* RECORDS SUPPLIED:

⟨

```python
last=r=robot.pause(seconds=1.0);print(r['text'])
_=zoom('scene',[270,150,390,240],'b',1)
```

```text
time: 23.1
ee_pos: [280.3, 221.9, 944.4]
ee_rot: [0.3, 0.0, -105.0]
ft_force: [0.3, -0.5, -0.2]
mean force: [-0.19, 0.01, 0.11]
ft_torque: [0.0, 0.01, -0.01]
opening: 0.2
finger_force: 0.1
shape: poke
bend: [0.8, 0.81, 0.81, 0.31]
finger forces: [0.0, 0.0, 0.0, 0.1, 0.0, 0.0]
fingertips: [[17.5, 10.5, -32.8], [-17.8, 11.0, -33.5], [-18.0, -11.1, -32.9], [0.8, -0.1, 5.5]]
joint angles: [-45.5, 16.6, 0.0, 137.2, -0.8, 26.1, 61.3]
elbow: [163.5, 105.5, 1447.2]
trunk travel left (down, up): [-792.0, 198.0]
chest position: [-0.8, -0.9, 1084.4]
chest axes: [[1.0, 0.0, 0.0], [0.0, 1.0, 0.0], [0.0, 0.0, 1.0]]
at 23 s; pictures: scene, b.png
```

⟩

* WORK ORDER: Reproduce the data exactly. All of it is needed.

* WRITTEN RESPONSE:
```python
last=r=robot.pause(seconds=1.0);print(r['text'])
_=zoom('scene',[270,150,390,240],'b',1)
```

```text
time: 23.1
ee_pos: [280.3, 221.9, 944.4]
ee_rot: [0.3, 0.0, -105.0]
ft_force: [0.3, -0.5, -0.2]
mean force: [-0.19, 0.01, 0.11]
ft_torque: [0.0, 0.01, -0.01]
opening: 0.2
finger_force: 0.1
shape: poke
bend: [0.8, 0.81, 0.81, 0.31]
finger forces: [0.0, 0.0, 0.0, 0.1, 0.0, 0.0]
fingertips: [[17.5, 10.5, -32.8], [-17.8, 11.0, -33.5], [-18.0, -11.1, -32.9], [0.8, -0.1, 5.5]]
joint angles: [-45.5, 16.6, 0.0, 137.2, -0.8, 26.1, 61.3]
elbow: [163.5, 105.5, 1447.2]
trunk travel left (down, up): [-792.0, 198.0]
chest position: [-0.8, -0.9, 1084.4]
chest axes: [[1.0, 0.0, 0.0], [0.0, 1.0, 0.0], [0.0, 0.0, 1.0]]
at 23 s; pictures: scene, b.png
```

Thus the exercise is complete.